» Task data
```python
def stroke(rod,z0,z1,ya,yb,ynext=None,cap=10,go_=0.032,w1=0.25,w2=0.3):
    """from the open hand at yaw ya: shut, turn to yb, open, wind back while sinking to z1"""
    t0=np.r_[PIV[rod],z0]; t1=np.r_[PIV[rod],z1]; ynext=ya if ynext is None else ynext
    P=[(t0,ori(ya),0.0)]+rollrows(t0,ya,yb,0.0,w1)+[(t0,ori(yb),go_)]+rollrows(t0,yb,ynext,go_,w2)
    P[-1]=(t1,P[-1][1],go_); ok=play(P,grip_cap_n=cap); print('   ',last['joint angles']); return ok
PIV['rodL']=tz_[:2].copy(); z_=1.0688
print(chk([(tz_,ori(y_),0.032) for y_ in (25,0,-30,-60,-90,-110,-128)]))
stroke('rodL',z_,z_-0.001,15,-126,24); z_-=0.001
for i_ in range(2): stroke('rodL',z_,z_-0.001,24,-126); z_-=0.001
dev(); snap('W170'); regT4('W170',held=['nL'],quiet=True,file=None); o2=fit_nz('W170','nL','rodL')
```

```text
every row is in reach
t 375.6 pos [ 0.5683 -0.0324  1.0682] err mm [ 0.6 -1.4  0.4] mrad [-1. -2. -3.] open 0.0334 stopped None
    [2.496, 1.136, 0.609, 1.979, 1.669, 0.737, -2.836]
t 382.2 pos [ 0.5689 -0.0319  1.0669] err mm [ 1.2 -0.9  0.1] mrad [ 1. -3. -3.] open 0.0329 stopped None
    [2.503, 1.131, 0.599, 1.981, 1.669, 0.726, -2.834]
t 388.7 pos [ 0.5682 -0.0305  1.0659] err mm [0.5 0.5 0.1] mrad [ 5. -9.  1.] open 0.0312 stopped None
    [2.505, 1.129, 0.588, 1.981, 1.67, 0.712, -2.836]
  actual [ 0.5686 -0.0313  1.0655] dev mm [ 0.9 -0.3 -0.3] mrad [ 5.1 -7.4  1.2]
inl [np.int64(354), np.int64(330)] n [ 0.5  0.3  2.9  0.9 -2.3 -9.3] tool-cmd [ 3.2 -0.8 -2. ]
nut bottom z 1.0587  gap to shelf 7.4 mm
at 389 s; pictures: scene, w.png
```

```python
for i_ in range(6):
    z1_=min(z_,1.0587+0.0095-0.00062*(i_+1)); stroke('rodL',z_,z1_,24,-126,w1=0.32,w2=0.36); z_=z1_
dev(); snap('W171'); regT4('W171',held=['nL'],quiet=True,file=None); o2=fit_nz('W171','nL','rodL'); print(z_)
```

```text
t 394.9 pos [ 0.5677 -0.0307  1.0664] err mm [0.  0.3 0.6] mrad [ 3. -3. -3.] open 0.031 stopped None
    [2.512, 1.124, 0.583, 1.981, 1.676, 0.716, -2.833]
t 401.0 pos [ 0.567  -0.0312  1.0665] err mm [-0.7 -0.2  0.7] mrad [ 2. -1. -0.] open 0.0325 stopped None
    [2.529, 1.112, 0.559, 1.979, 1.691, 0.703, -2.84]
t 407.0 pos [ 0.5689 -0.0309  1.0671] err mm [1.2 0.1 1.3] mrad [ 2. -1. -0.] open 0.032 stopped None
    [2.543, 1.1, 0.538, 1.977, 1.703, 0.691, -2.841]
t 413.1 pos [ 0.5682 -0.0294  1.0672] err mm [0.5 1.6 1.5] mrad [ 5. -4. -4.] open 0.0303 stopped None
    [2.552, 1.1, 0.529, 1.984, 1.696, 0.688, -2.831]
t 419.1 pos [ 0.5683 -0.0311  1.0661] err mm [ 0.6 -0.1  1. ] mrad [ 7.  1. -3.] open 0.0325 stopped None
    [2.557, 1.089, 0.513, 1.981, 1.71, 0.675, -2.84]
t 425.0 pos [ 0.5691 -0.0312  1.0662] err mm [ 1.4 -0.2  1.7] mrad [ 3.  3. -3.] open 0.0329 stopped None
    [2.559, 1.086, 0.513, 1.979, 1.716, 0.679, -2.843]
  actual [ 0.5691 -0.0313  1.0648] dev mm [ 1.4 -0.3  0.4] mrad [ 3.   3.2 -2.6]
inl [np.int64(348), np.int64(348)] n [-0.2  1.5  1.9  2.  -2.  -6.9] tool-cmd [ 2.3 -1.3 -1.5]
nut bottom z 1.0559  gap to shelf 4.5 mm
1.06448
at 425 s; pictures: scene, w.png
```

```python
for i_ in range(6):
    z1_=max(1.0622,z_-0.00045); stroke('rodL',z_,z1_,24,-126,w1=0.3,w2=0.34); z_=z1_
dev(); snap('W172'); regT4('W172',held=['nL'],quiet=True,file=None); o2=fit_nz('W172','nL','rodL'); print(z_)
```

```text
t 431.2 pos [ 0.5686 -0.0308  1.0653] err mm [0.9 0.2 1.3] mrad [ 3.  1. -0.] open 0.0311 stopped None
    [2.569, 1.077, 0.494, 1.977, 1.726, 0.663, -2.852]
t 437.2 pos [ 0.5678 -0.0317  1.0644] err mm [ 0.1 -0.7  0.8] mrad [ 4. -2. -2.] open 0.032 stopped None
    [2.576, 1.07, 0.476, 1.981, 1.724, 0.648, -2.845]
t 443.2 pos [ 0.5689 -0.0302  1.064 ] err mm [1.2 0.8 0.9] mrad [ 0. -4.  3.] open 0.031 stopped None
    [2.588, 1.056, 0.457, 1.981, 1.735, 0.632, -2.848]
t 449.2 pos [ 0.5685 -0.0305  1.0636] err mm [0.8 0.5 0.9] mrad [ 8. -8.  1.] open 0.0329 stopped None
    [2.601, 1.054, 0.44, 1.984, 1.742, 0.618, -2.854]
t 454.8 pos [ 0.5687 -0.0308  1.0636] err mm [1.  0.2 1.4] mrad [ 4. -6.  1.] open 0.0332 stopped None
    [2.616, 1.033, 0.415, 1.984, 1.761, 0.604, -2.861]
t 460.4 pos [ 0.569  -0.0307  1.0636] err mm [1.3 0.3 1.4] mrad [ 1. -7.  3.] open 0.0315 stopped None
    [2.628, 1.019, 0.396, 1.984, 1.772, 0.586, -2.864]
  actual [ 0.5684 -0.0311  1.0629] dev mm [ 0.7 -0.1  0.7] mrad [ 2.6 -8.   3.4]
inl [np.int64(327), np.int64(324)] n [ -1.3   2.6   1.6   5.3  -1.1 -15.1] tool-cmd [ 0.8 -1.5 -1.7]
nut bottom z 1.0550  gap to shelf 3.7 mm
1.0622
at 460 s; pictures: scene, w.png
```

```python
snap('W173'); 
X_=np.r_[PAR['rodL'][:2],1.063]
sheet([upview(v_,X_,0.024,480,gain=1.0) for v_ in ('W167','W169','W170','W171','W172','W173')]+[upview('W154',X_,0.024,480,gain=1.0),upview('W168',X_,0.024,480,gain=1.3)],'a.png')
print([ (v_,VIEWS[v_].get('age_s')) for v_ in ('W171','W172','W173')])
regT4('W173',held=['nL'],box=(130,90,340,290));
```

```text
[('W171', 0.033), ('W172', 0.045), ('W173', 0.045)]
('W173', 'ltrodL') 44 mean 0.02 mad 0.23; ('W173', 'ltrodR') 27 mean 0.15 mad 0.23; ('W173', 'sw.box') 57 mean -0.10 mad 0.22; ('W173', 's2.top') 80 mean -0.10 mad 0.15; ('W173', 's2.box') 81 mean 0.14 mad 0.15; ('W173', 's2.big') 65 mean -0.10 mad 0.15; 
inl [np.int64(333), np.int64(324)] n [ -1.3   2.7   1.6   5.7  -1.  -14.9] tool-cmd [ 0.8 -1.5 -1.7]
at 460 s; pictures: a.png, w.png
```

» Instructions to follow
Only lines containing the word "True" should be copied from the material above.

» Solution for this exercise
dev(); snap('W170'); regT4('W170',held=['nL'],quiet=True,file=None); o2=fit_nz('W170','nL','rodL')
dev(); snap('W171'); regT4('W171',held=['nL'],quiet=True,file=None); o2=fit_nz('W171','nL','rodL'); print(z_)
dev(); snap('W172'); regT4('W172',held=['nL'],quiet=True,file=None); o2=fit_nz('W172','nL','rodL'); print(z_)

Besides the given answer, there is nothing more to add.